Idil Biret Archive Edition, Vol. 4, contains the Finnadar album that was the best known of the nine that she made; Biret's coupling of Webern "Variations, Op. 27," and Pierre Boulez's "Piano Sonata No. 2." The program is intelligently filled out with the recording of the Alban Berg "Piano Sonata, Op. 1," that was sandwiched in between instrumental works of Schoenberg and Webern on a different Finnadar release. Of course in the 21st century there is no shortage on disc of any of these pieces, but in the 1970s it was still relatively rare to see them on records, and Biret's recording was the first of the Boulez "Piano Sonata No. 2." Back in the '70s the second Boulez sonata was viewed as a work that was barely playable by anyone, let alone a woman as young as Idil Biret; she was only 21 years old when the Finnadar disc hit the shelves for the first time. Out of print for decades, these Biret performances are finally released on her own "Archive Edition" through the generosity of Ahmet Ertegun, who willed Biret's Finnadar Recordings back to her.

The piano used on the Berg in 1974 was not in as good a state of repair as the one used in 1972 for the Webern and Boulez; it clinks, tinks, and hiccups its way through Berg's "Op. 1 Piano Sonata," a work partly defined to many ears by the way Glenn Gould once played it.
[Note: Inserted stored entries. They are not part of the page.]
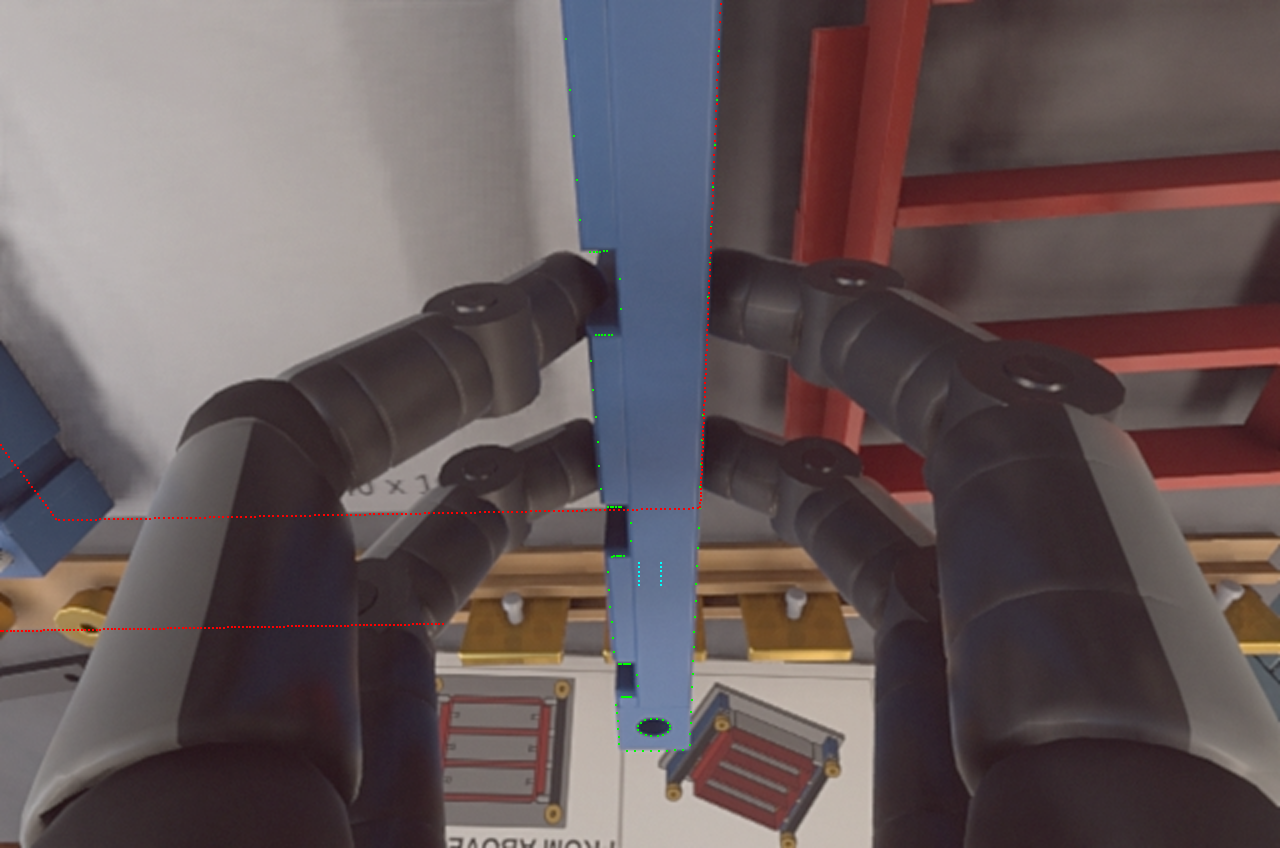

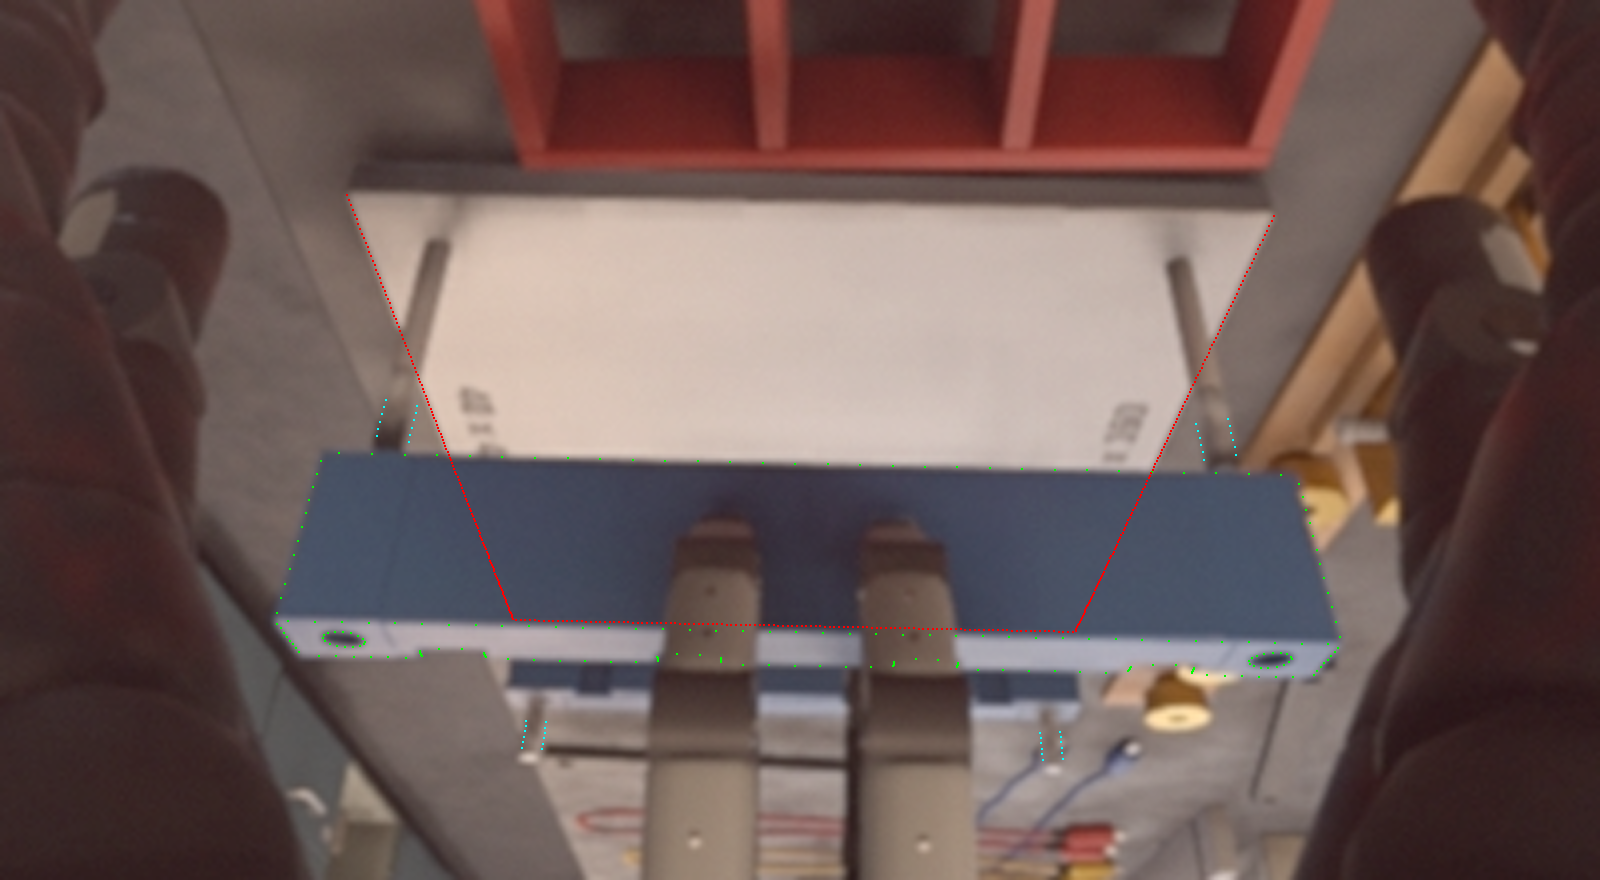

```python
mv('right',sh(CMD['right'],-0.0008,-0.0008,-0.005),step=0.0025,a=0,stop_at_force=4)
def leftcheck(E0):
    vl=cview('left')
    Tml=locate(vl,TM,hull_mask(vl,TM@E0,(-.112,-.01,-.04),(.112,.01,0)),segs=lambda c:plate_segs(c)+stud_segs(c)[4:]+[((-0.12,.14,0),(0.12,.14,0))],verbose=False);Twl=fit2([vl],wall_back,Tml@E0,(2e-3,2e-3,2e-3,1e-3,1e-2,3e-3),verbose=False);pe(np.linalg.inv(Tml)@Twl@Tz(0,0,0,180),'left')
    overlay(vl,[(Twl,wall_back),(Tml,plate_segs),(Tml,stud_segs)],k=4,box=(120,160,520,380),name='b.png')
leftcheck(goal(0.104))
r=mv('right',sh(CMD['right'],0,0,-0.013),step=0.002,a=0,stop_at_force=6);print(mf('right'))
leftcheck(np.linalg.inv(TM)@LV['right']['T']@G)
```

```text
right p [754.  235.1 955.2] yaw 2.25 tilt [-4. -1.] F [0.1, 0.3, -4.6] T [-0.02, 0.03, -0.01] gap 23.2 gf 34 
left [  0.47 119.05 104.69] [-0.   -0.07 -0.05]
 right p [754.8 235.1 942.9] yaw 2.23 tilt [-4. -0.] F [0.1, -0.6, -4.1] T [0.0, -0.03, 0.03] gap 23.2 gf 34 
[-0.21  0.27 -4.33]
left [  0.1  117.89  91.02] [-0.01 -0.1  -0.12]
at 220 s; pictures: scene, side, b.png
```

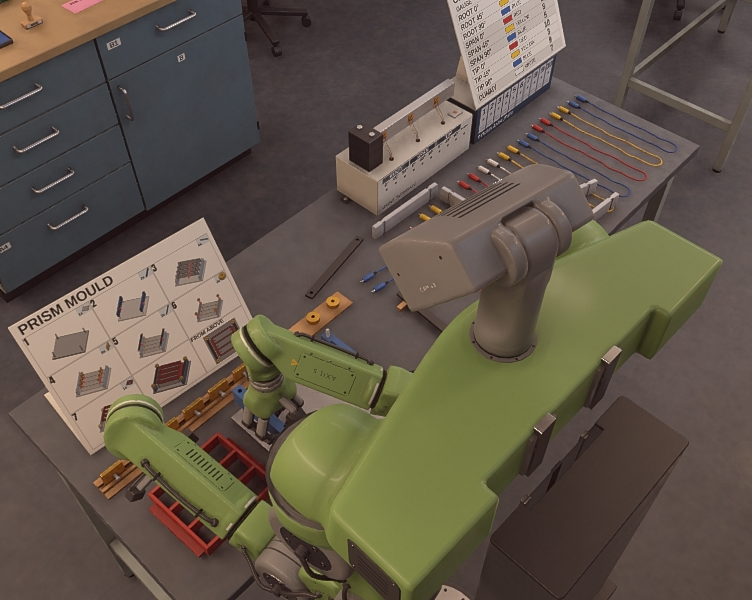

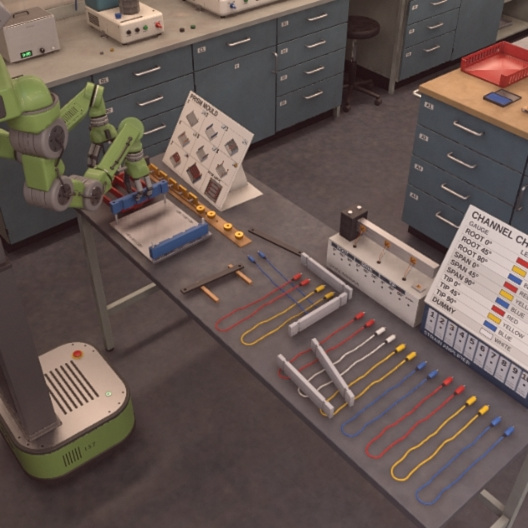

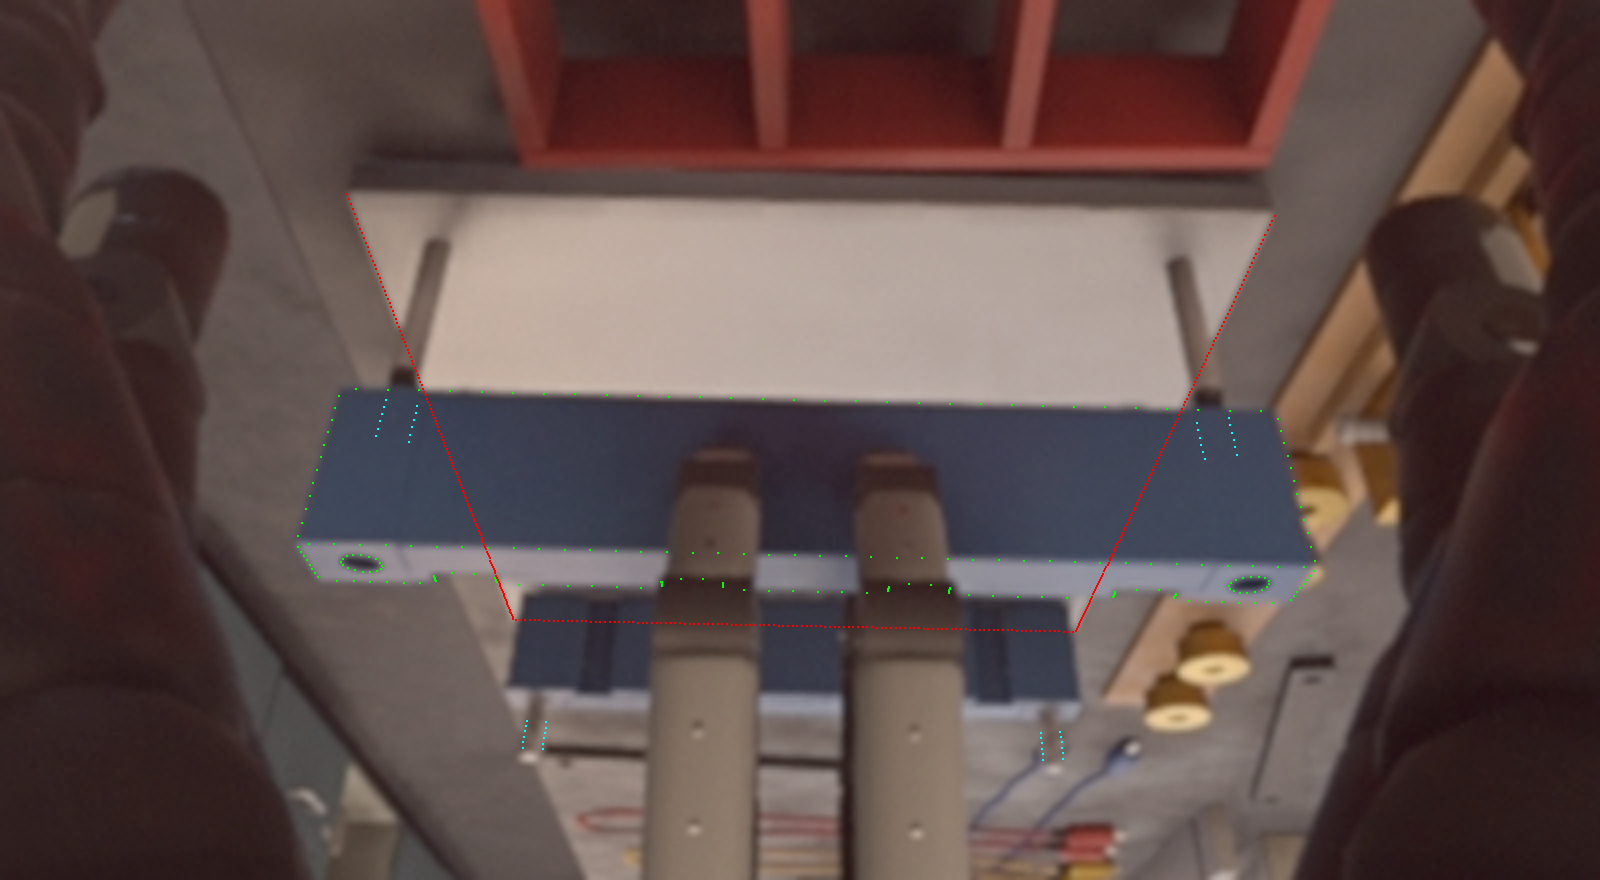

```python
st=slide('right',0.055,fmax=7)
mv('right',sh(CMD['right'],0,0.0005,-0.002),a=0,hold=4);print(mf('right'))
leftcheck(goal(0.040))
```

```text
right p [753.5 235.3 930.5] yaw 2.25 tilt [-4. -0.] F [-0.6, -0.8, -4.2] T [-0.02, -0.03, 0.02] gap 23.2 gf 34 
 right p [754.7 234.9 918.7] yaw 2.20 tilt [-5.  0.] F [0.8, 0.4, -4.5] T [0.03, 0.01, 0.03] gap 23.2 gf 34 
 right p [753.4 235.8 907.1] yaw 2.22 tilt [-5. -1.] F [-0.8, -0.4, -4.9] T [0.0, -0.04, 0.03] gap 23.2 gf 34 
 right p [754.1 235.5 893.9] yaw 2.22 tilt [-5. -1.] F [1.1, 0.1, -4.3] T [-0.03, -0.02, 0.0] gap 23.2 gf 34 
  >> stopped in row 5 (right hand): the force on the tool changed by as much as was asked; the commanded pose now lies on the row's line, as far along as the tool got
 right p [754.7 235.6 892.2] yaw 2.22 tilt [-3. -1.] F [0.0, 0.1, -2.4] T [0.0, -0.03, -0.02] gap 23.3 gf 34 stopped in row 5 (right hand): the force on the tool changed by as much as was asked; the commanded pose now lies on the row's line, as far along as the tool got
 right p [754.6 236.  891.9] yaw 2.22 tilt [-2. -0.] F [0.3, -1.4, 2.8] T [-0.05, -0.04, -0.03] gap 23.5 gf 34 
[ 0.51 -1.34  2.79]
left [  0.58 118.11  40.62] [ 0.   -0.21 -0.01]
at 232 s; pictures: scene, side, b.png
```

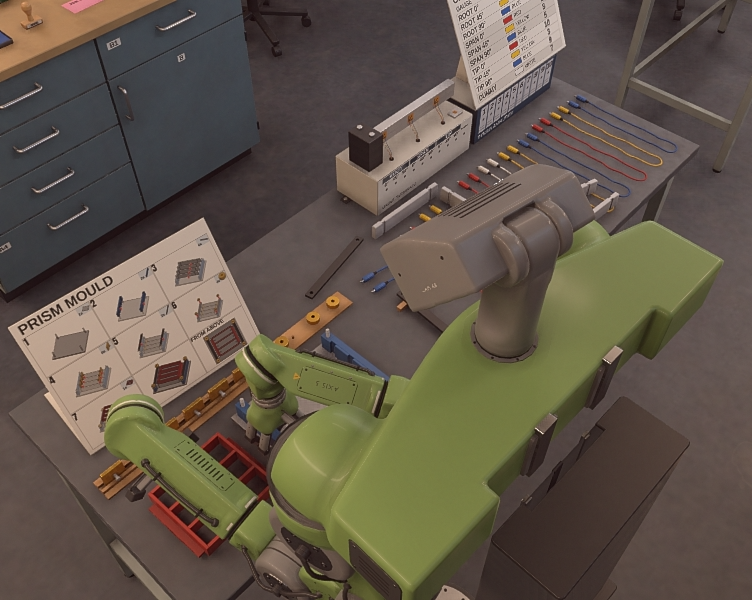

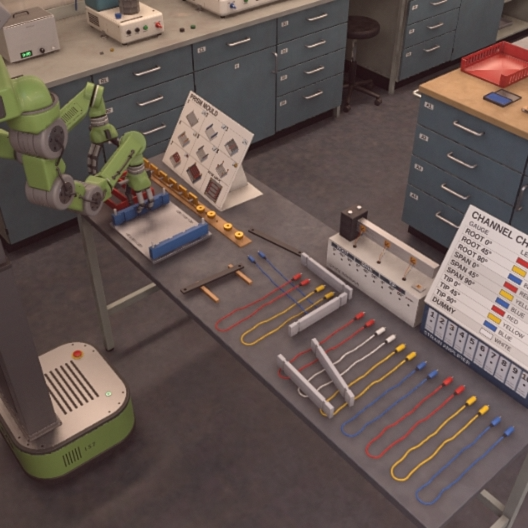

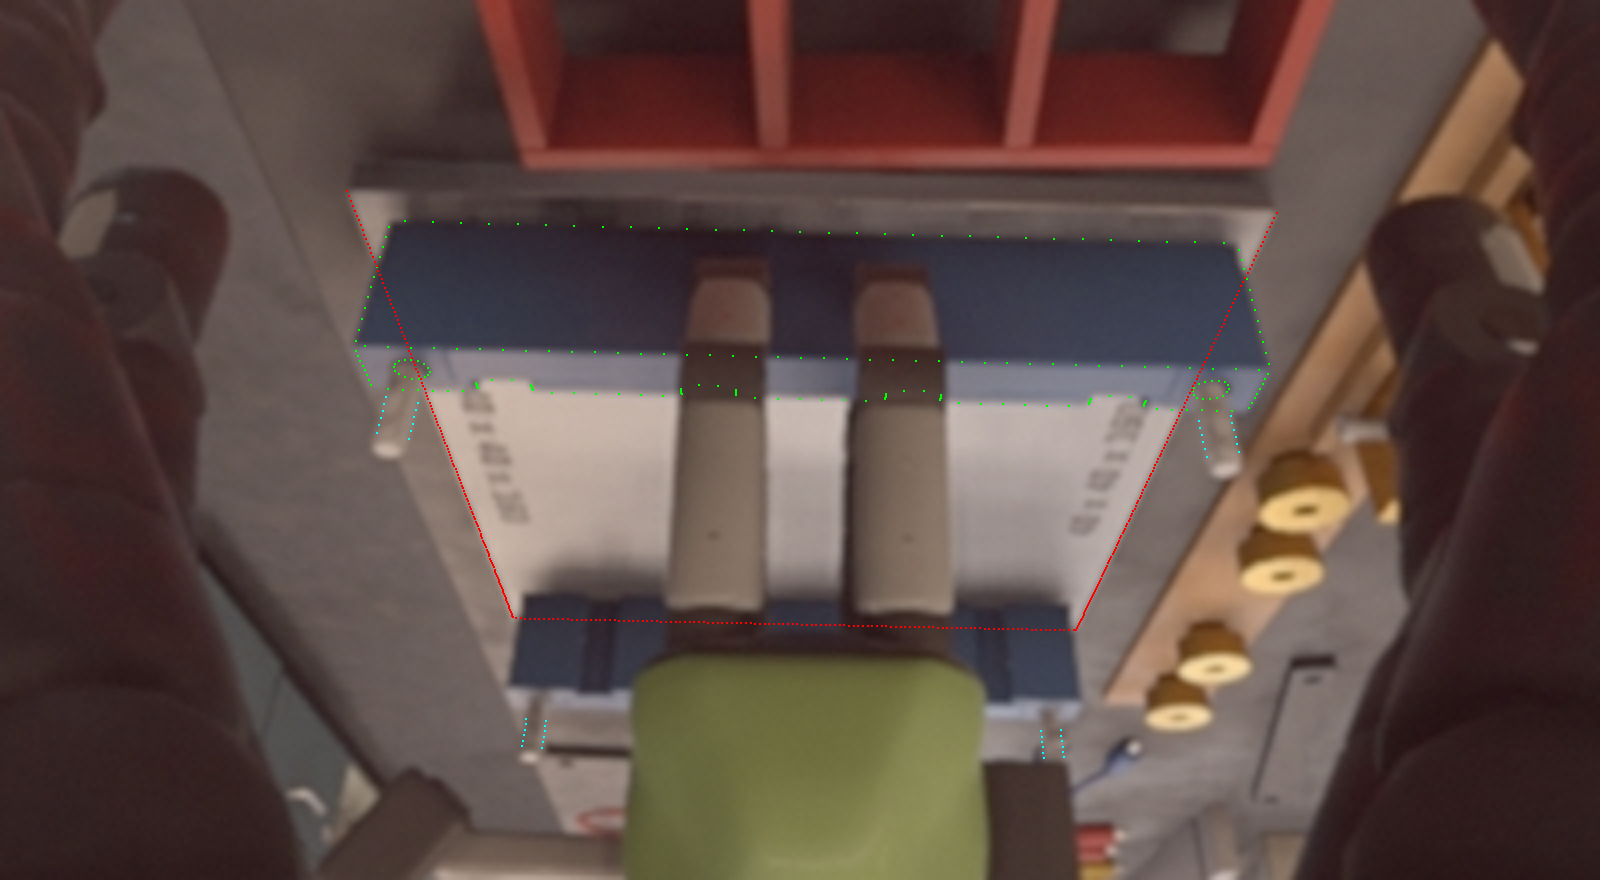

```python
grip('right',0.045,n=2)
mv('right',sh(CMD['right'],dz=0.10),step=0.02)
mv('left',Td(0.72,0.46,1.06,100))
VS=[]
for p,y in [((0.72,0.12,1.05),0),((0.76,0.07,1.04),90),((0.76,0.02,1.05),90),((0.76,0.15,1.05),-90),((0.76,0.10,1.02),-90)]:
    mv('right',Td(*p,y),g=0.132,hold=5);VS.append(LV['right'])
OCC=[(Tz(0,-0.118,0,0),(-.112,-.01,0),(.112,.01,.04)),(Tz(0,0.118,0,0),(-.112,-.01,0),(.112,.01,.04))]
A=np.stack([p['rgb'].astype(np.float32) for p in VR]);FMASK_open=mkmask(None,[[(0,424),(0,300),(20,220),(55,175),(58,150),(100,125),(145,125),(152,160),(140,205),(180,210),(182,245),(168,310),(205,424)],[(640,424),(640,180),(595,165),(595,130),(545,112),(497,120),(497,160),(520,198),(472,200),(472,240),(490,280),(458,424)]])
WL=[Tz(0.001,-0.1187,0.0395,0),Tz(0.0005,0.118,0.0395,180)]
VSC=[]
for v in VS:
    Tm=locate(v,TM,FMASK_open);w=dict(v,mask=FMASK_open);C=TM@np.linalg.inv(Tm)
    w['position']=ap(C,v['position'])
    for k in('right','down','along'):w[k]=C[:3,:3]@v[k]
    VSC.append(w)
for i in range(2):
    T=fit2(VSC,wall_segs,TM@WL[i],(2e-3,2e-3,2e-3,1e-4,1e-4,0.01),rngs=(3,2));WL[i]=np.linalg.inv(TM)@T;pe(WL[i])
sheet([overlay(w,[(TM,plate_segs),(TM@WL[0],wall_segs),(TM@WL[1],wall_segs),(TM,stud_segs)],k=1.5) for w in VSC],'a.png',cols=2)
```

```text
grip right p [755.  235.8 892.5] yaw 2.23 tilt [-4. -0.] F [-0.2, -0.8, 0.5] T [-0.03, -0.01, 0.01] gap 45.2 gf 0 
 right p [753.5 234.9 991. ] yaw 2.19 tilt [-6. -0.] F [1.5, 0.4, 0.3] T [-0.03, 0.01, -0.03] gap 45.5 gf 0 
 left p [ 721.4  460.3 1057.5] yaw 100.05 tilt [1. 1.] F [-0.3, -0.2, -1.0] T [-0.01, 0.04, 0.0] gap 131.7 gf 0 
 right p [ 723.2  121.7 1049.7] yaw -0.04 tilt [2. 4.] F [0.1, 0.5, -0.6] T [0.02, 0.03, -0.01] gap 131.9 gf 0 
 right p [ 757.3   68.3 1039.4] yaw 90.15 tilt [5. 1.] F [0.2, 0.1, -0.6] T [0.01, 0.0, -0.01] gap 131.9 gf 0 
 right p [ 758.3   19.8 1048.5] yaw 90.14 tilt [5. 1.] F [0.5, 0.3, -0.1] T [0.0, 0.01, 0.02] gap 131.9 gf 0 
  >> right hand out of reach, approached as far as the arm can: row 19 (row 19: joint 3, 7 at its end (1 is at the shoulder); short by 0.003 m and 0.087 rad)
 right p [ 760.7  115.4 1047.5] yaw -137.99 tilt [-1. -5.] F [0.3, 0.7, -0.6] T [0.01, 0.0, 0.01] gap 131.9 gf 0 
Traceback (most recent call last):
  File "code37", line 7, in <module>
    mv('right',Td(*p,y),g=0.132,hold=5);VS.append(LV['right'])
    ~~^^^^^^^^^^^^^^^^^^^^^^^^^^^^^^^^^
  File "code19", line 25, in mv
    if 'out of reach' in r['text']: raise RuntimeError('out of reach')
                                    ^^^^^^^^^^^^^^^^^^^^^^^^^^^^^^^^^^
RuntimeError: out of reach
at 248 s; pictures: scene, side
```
It is kind of a shame Biret hasn't revisited the Berg sonata in her later recording schedule, as she seems unable here to imbue the piece with the richly romantic style of delivery that suits it best, something that proves a challenge to Biret at age 21 that would not have been an issue at all when she was 41. However, Biret's youthful vigor and precision prove perfect for Anton Webern's typically tiny and aphoristic "Variations, Op. 27"; just listen to the care with which she takes the first movement gestures that combine staccato notes with sustained ones. In Boulez's "Piano Sonata No. 2," Biret's strongest competition -- other than Maurizio Pollini -- is herself, as she recorded the entire cycle of Boulez piano sonatas for Naxos in 1995 on a disc that was widely praised and was the winner of numerous recording awards. Actually, side by side the two interpretations are a draw. What she brings in aggression and raw, nervy energy in 1972 she counterbalances with precision and a clearly defined sense of overall form in 1995, and both approaches work well with this piece.

The 1972 Finnadar Webern/Boulez album was a milestone entry both for Biret and recordings of contemporary music; that alone should be enough to persuade seasoned contemporary music fans to come to this table. However, its reappearance on the market -- no matter how welcome -- should not be taken as a substitute for her later Boulez sonatas recording; that, too, is a milestone, and really both recordings should be appreciated.